The mental model to keep
arithmetic bottleneck why latency ~equal
intensity
add/mul/relu ~0.17 FLOP/B memory bandwidth 2 MB in/out dominates
softmax ~0.2 FLOP/B memory + reduction extra passes/syncs
layer_norm ~0.2 FLOP/B memory + reduction mean+var passes
matmul ~341 FLOP/B compute (tensor cores) N³ FLOPs but HW eats them
At these tiny sizes, a large fraction of every number is also fixed kernel-launch overhead (~2–5 μs on the host→device path). That’s why nothing dips below ~4 μs no matter how trivial — you’re hitting the launch floor, which is exactly why kernel fusion (FlashAttention fusing softmax+matmul, fused LayerNorm) matters so much: it amortizes that fixed cost and avoids round-tripping the 2 MB to HBM between ops.
Verify it yourself
import torch, torch.nn.functional as F
x = torch.randn(1024, 1024, dtype=torch.float16, device='cuda')

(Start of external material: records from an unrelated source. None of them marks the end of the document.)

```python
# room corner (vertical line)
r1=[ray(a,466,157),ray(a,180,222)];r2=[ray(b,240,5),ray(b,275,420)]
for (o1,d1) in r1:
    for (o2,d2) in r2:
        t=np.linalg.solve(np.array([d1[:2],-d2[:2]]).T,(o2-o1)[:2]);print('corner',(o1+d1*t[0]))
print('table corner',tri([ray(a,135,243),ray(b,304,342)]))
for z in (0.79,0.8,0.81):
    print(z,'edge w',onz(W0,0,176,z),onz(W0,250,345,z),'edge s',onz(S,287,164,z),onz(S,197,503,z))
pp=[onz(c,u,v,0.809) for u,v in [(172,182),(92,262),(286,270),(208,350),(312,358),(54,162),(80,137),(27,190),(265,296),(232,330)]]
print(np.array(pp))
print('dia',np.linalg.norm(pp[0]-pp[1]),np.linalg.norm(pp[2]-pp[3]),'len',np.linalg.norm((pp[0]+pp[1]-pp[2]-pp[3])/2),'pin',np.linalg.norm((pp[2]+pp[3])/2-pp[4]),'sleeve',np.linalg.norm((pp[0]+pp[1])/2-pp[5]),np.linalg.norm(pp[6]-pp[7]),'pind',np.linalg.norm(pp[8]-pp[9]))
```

def bench(fn, iters=1000):
fn() # warmup + compile JIT
torch.cuda.synchronize()
start = torch.cuda.Event(True); end = torch.cuda.Event(True)
start.record()
for _ in range(iters): fn()
end.record(); torch.cuda.synchronize()
return start.elapsed_time(end) / iters * 1e3 # μs
print("add ", bench(lambda: x + x))
print("relu ", bench(lambda: F.relu(x)))
print("softmax", bench(lambda: F.softmax(x, -1)))
print("ln ", bench(lambda: F.layer_norm(x, (1024,))))
print("matmul ", bench(lambda: x @ x))
Run that on your RTX 4070 and the MI300X — you’ll see the elementwise ops scale almost purely with bandwidth ratio (~11×), while matmul scales with FP16 tensor throughput. That contrast is the roofline, measured.